Your fingers made ruptures on my heart, As our feet moved not too fast, And our minds thought not too slow. Your hand swings by, To say a little hi, But I pull away.
No longer, not yet.
You’re a man on fire, And I’m a girl of flames, But I burnt holes into your metaphorical image, And now you’re waiting, For your opportunity to do the same.
No longer, not yet.
Our hot air balloons float through the sky, As our eager eyes fade away, Through the vast valleys of dark and light, Though I can hear your voice calling, Through the thick fog of our hearts, “Come back.” But I ignore it.
No longer, not yet.
Your hands clasp together, Through the music of God, And I stand at a distance, Watching your every move, Hoping I’ll get another chance, To say the goodbye I meant to.
I feel incomplete. Something about being too short, So it hurts to stand. Something about being too quiet, So it hurts to speak up. Something about thinking before doing, So it hurts to do.
My day feels incomplete. Something about missing Spanish class, So it hurts to do work. Something about losing my bottom retainer, So it hurts to wear the top. Something about missing a shoelace, So it hurts to wear shoes.
My life feels incomplete. Something about a girl who loves to write, So it hurts when people ask her to speak. Something about a boy who likes to speak his mind, So it hurts to watch him listen. Something about a love unbroken, So it hurts to mend it back together.
Something feels incomplete, So it hurts trying to figure out what.
I've been finding it harder and harder, To hold my breath above water. And this is making my lungs breath easier, And my heart beat happier; But I don't want it that way. I want it to feel harder and harder to breath, To feel the thrill of the hurt, The pain of the burn. I want the struggle to push me away, Farther than I've ever been before, So I don't need to hear the cries of help, From the people who actually want to breath easy. I want to blend in with the dusk and the dawn, Hide in the shadows and stare at my silhouette, The one that doesn't exist. But I can't, For the people who are one with the Sun are helping me up, Instead of pushing me down. I just want to go down. I just want to feel compacted in my own brain, And secluded to my own soul, For the mindless bliss of life is slowly killing me. Can life do that? Kill you? If it can, It's not.
When our pinky's touched, I couldn't back out. I didn't really know what I was in for, But deep down inside, I did. It doesn't help that you're practically seven feet taller than me, And have the most masculine appearance as anyone I know. But, Our tiny appendages linked together, And when you said once we leave contact, A promise is a promise, I swear I drowned in a pool of my own sweat, And my eyes got as big as fireflies. Then, I just wanted to bring you to lunch with me, Then Spanish, The study hall, And finally home, Just so I didn't have to let go. Ever. But we did, And now a promise is a promise, And if I break it, I know a reign of terror will wreak havoc on my life, And your God like appearance will come down upon me, And never let it leave my self conscious, That I left you with hurt.
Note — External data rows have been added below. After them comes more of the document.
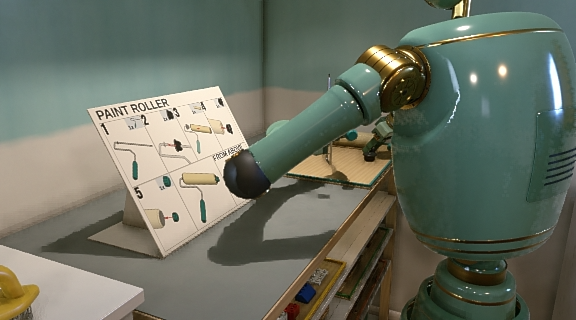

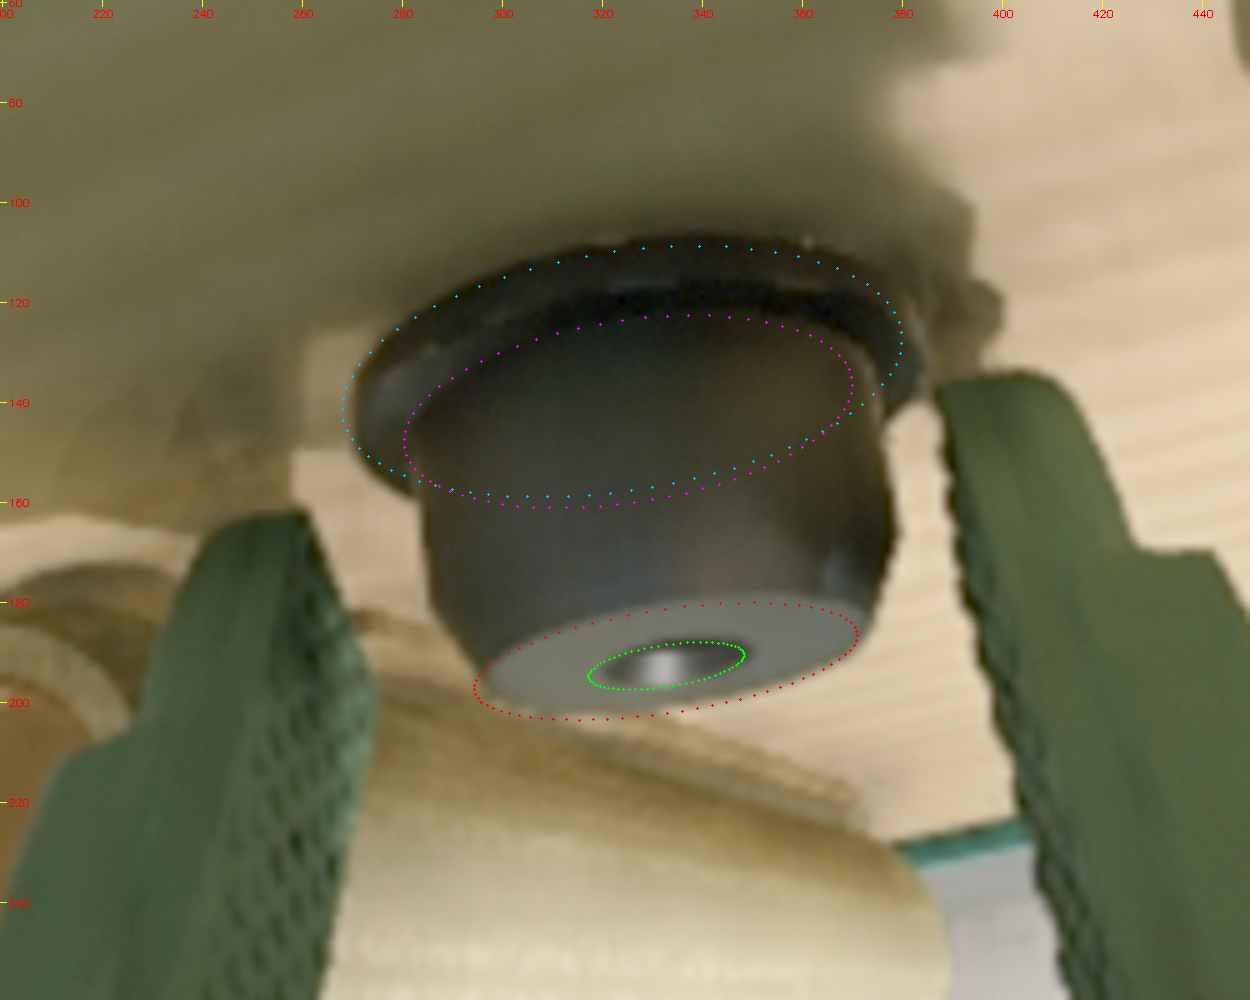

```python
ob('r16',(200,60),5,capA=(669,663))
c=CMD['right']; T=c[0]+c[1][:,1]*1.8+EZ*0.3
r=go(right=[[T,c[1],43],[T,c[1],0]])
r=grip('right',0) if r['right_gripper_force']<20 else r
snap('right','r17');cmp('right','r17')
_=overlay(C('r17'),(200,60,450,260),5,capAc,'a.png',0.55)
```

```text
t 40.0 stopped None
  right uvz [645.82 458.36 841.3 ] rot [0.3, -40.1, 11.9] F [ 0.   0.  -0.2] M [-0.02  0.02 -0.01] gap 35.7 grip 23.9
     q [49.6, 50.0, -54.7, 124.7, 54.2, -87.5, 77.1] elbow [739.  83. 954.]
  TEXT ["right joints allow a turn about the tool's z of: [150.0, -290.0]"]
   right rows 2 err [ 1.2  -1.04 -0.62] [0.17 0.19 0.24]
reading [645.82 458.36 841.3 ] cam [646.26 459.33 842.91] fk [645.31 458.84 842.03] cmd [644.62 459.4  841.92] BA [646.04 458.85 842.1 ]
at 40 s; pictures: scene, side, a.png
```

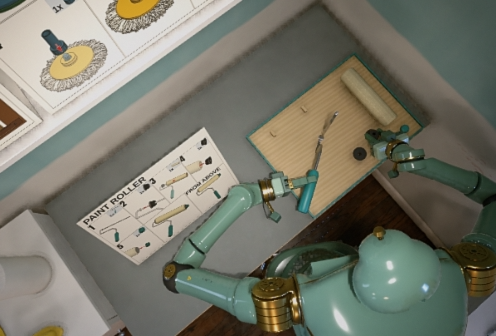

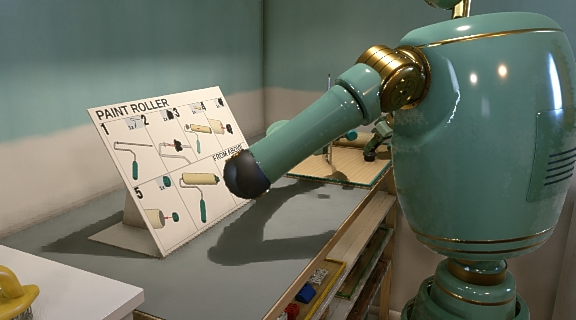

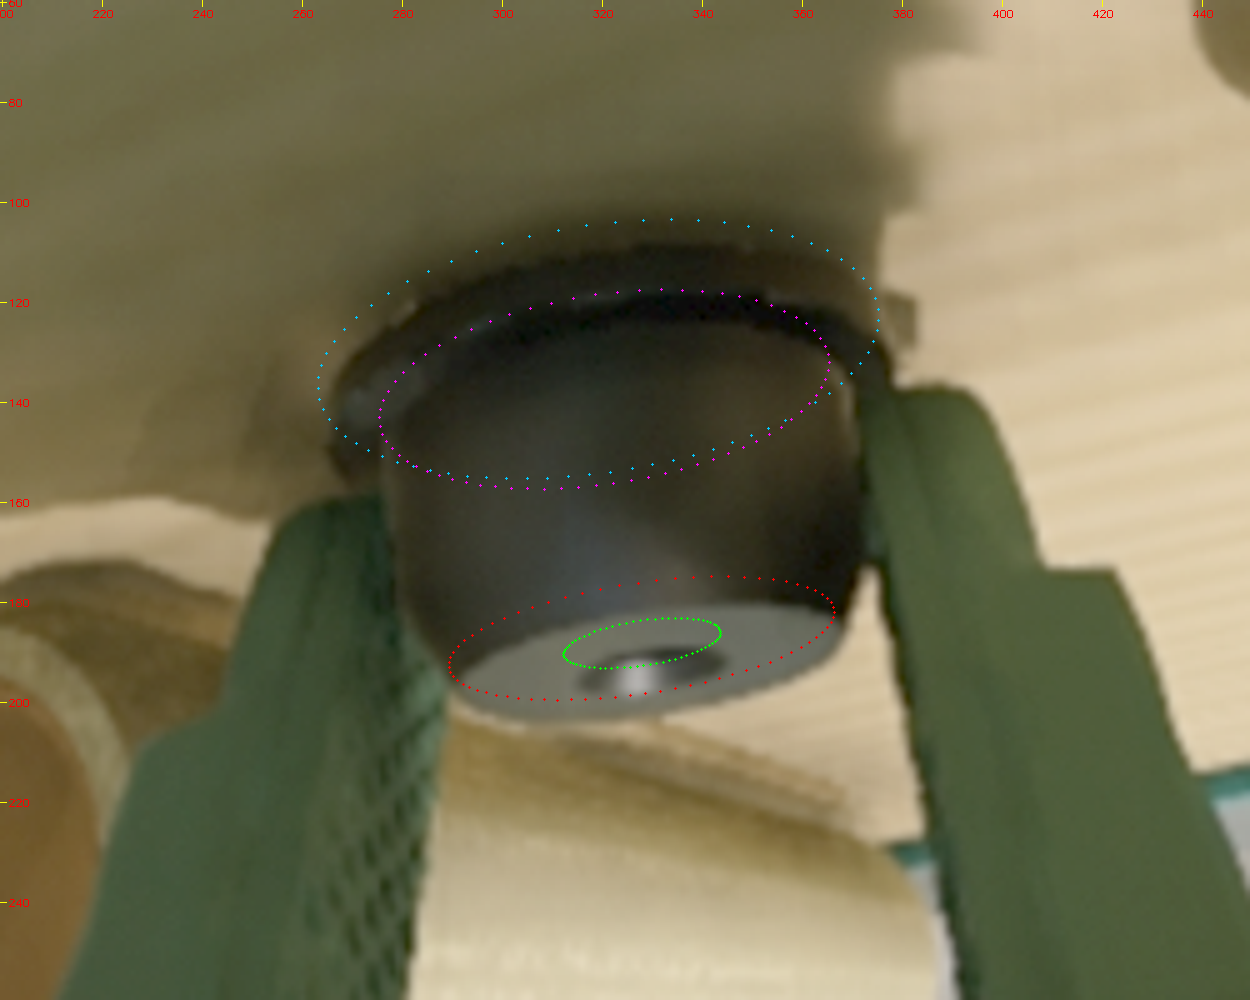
When I stopped in yesterday, It was early, And I didn't think you'd be there. But, Whole heartedly, I wanted you to be. At first you weren't, And I gave my hopes up. Five minutes later, I risked being late for class, Just to try one more time. I was lucky really, For when my squeaky boots stepped into the doorway, You were there, And a sense of relief washed over me. We talked for a while, A long while, And I had never felt happier, But then the bell rang, And I was two minutes late for homeroom. It was worth it though, Every word exchanged, Every smiled received, Each hug conceived. I would have wished for nothing more than to have been late, Just for you. And one last thing; I never stopped smiling.
When people think of death, They think morbid, Tortune, Saddness. But I try to pick out the good things. These are the best good things I can find; Hope and Reliving. After all, Some of the prettiest things are dead.
It's almost funny. When I first saw this picture, I saw us, And the life we live now. We both used to be be beautiful, Vibrant, Adorded, But now, I'm shriveled and you're perfect; Or at least that's what you say.
These leaves have the story of us, Two bright-headed blobs who shared everything, From the very beginning until the very end. We shared books, We shared socks, We even shared our toothbrushes one time, But we tried our hardest to forget about that. These leaves shared trees, They shared the same breeze, They shared the same branch, Whom they also chose to forget about. One day, You decided to go off and rant about my life to your friends, Just like this red leaf did to the shriveled one. That's why that leaf is shriveled; Why I'm shriveled. Our friends both drove us down to nothingness, And that's why we both lay here today.
"You are cautious in showing your true self to others,"
It's true. I never thought a virtual cookie could predict who I am, Or know me better than...me. All it took was three seconds, Maybe four, For it to figure that small part of me out. It has taken me 14 years. I've always been "the quiet girl", The "one with few words." People would ask me why, I would respond with the typical shoulder shrug, For that was my real answer; I didn't know. But because of an online gimmick, I pieced together that I don't tell people things, Unless I trust them enough, And enjoy being around them enough. It's sort of sad really, That a fake food item knows more about me than I do.